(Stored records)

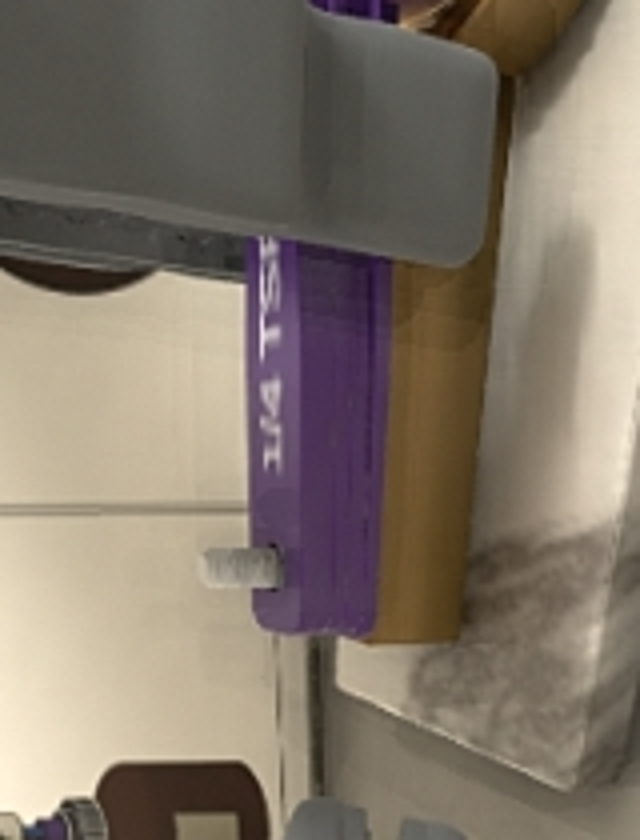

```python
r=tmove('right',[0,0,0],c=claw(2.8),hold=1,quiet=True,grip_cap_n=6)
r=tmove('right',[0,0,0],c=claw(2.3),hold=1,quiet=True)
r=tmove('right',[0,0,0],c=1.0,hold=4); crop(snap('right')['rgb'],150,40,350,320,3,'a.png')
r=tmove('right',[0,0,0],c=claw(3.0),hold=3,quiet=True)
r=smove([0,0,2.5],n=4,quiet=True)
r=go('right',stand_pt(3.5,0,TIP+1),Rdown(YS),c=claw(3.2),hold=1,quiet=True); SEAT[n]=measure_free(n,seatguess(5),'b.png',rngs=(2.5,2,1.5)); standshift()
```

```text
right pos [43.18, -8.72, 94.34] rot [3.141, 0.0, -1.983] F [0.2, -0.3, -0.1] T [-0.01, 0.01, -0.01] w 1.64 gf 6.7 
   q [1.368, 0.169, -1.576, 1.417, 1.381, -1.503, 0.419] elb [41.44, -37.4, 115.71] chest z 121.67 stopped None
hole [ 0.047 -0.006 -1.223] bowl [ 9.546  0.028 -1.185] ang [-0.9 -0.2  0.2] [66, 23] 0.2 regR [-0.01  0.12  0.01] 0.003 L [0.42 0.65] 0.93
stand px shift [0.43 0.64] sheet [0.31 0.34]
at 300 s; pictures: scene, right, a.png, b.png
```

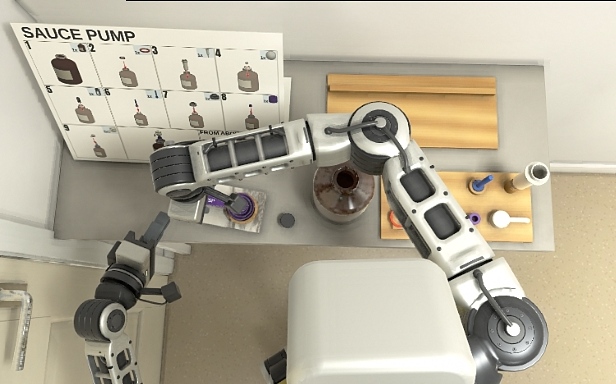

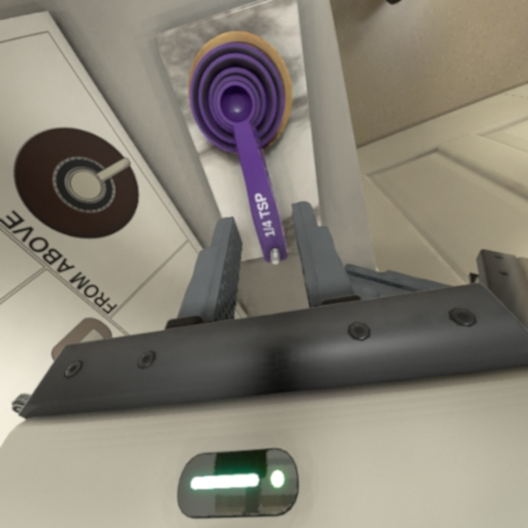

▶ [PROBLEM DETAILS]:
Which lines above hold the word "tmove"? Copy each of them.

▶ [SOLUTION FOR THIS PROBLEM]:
r=tmove('right',[0,0,0],c=claw(2.8),hold=1,quiet=True,grip_cap_n=6)
r=tmove('right',[0,0,0],c=claw(2.3),hold=1,quiet=True)
r=tmove('right',[0,0,0],c=1.0,hold=4); crop(snap('right')['rgb'],150,40,350,320,3,'a.png')
r=tmove('right',[0,0,0],c=claw(3.0),hold=3,quiet=True)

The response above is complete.